Je vous parle d’un temps que les moins de vingt ans ne peuvent pas connaître…
Parler de son enfance, c’est mesurer le chemin parcouru. C’est repenser à ceux qui ne sont plus là. C’est à la fois joyeux et douloureux. Comme la vie.
Quand j’avais sept ans environ, j’habitais le centre ville insalubre d’une ville moyenne de France. Nous étions pauvres et vivions à quatre dans un deux pièces. Une cuisine et une chambre. Les toilettes se trouvaient dans la cour et nous nous lavions dans un baquet en métal. Moi et mon frère dormions dans des lits superposés. Moi en haut et lui en bas. De là, je me cachais pour apercevoir la télé louée que regardaient mes parents.
Le dimanche je filais, seule, à l’église du quartier. C’était ma période mystique. La religion, ses mystères et ses dorures m’avaient attirés. Sans doute était-ce lié à l’école religieuse que j’avais fréquenté quelque temps. Je me souviendrai toujours de l’institutrice qui nous avait affirmé que nous avions un ange qui était toujours derrière nous. Nous avions alors tous tourné nos têtes pour voir s’il était bien là. Mais, non. Il était invisible. Pas comme le coup de règle que j’avais reçu sur le dos de la main pour cause de bavardage. Il était là bien visible. J’ai toujours eu la peau fine. Les coups ça marquent.
Notre logement se trouvait en face de celui de ma grand-mère. Les jeudis, elle pouvait nous surveiller depuis chez elle, juste en passant la tête par sa fenêtre. Les autres jours elle m’emmenait à l’école et portait mon sac. Le soir, elle revenait me chercher et m’achetait à la boulangerie un pouding brioché ou un pain au lait fourré au chocolat. Puis, je montais chez elle. Un appartement tout aussi vétuste que le notre, seulement chauffé par un grand poêle à charbon où mijotait l’hiver une épaisse soupe de légumes. Souvent, je traînais dans une petite pièce où était suspendue une impressionnante collection de porte-clés publicitaires. Ces petits objets me fascinaient. Je pouvais jouer avec eux pendant des heures.
Une fois, je suis tombée très malade et je suis restée chez ma grand-mère la journée. J’étais alitée dans sa chambre.

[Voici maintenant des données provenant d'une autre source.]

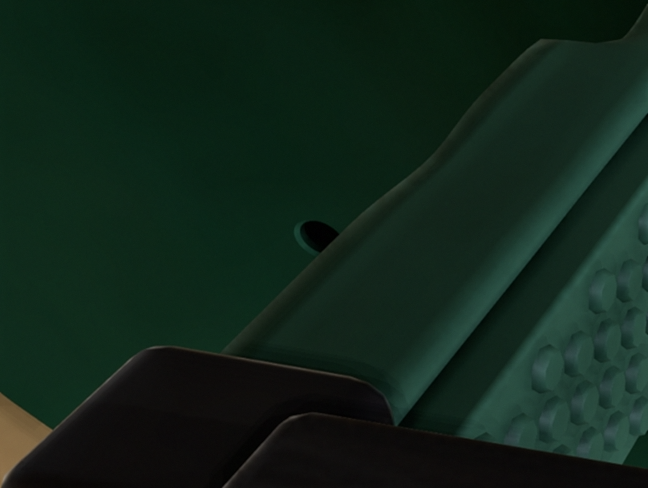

De là, j’apercevais la vieille photo sépia du mariage de ses parents qui trônait au mûr juste au dessus de sa machine à coudre à pédale. Encore fiévreuse, je fus néanmoins autorisée à regarder la télévision qui passait « Le magicien d’Oz ». Un film impressionnant pour moi. Avec la maison qui s’envole lors d’une tempête. J’en ai fait des cauchemars la nuit suivante.
Ma grand-mère était une petite bonne femme très dynamique. Un vrai personnage. Son amour me manque. De l’enfance, cette période insouciante où tout est magique, j’en garde l’exigence de liberté, l’attrait de la découverte et le goût pour la soupe de légumes.